Breathing Lands

It’s time to permanently protect 1.3M hectares of ‘breathing lands’




I’m willing to bet most of those living in southern cities are completely oblivious to how the land protectors of the Kitchenuhmaykoosib Inninuwug First Nation have been working hard to keep the planet healthy.

Well, now it is time to take notice, give a bit of thanks to the Oji-Cree community and help protect the northern land — for the health of all of us.

Kitchenuhmaykoosib Inninuwug — KI for short, and also known as the Big Trout Lake First Nation — is about 600 kilometres northwest of Thunder Bay, high in the boreal forest region of northwestern Ontario. It is one of the largest intact examples of what scientists call “carbon storehouses” left on the planet. The people of KI call it the “breathing lands.”

KI has sent Environment Minister Catherine McKenna a proposal to make a 1.3-million hectare swath of that land into what’s known as an Indigenous Protected Area. If the proposal is accepted, it will be a “gift to the world,” the community says. They are now waiting to hear if their $1.2 million, four-year, proposal — made in partnership with the neighbouring Wapekeka First Nation — is one of 27 Indigenous-led protection plans announced by the minister on Monday. And KI is also waiting to see if the Ontario government will step up by refusing to allow mining and development in the protected area.
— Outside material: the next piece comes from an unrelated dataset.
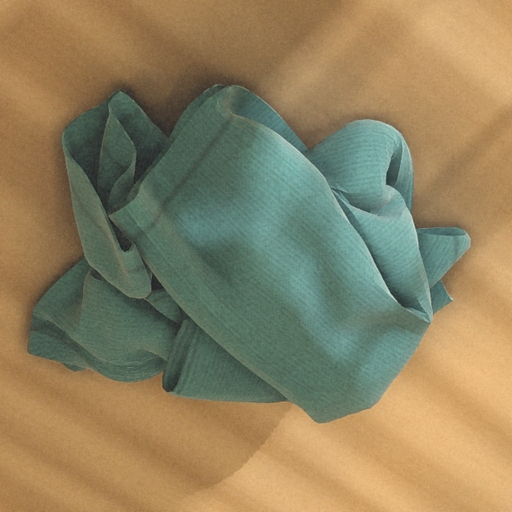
KI Chief Donny Morris told me on Tuesday that he expects the community’s plan to be federally approved but he “hasn’t seen any documentation” yet from Ottawa.

And he hasn’t heard anything from Ontario. Morris says he wrote to Indigenous Affairs Minister Greg Rickford on June 26 to ask for the province’s support after hearing nothing from the Ministry of Natural Resources and Forestry about the plan. Currently, KI says 47 per cent of the watershed does not permit mining or forestry; under the protection plan, the remaining territory would be withdrawn from mine staking.
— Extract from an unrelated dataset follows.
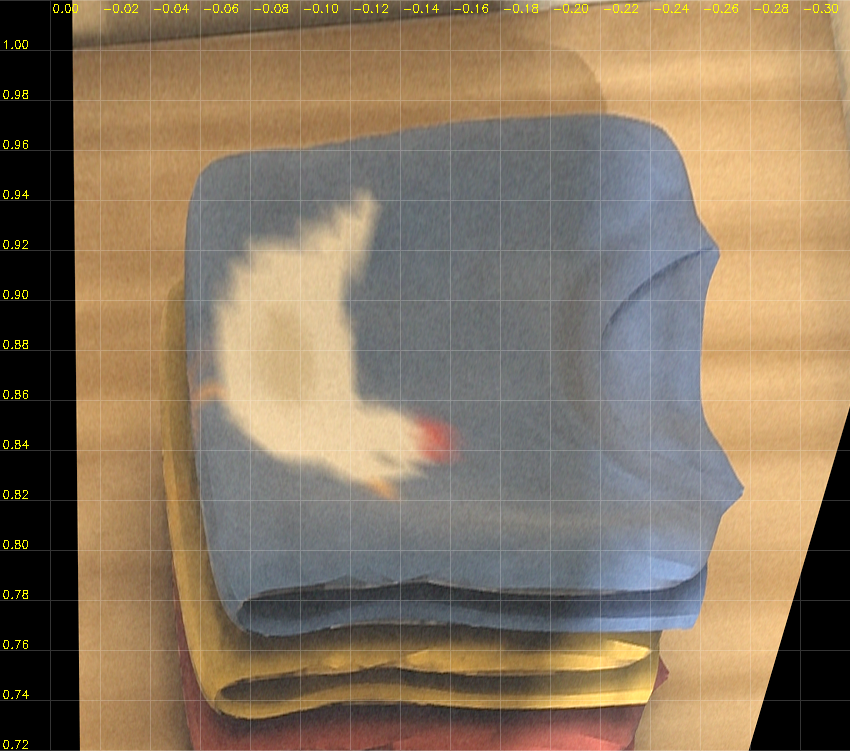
If all three governments were to agree to this — KI, Ontario and Ottawa — it would be a step toward reconciliation as it would affirm the “leadership role Indigenous people have within our homelands,” Morris said in the letter. This would also help Canada and Ontario reach a goal of protecting 17 per cent of land and water by 2020, as agreed to in the global Aichi Biodiversity Target.

“I don’t know what is going on with this Ontario government,” said Morris, who added the community’s history with Rickford stretches back to before his days as the MP for Kenora in the Harper government. In fact, people in KI first knew the current MPP for Kenora-Rainy River as a community nurse and a lawyer.

“He is pretty well known,” said Morris. “I thought he’d be more responsive to our needs in the north.”

Maybe Rickford’s response got lost in the mail. His office told me it did get back to Morris on Aug. 19, only to tell him that the “Crown land” in the Far North isn’t his ministry’s responsibility — it’s managed by the Ministry of Natural Resources and Forestry.

“They have to understand we are the government of this land in the north. We have a treaty with two governments — Ontario and Ottawa. We want to protect the water, the land. Why can’t I be part of the decision-making process? Work with us, and we’ll work with you,” Morris said.

KI has a history of being a fierce protector of the land. In 2009, it cost the McGuinty government $5 million to settle litigation involving KI and a mineral exploration firm after a tense dispute that led to the jailing of six KI community members.

In 2011, the people of KI issued a watershed declaration covering the Fawn River and their home lake of Big Trout, protecting it through KI First Nation traditional knowledge and authority, laws and protocols. That protection also extends to boreal caribou, wolverine, moose, a variety of fish and countless migratory birds.

Elders have taught us that if you take care of the land, it will take care of you. We know this and so does the United Nations, which noted in its recent report on climate change that lands and rivers under Indigenous ownership and protection are simply healthier.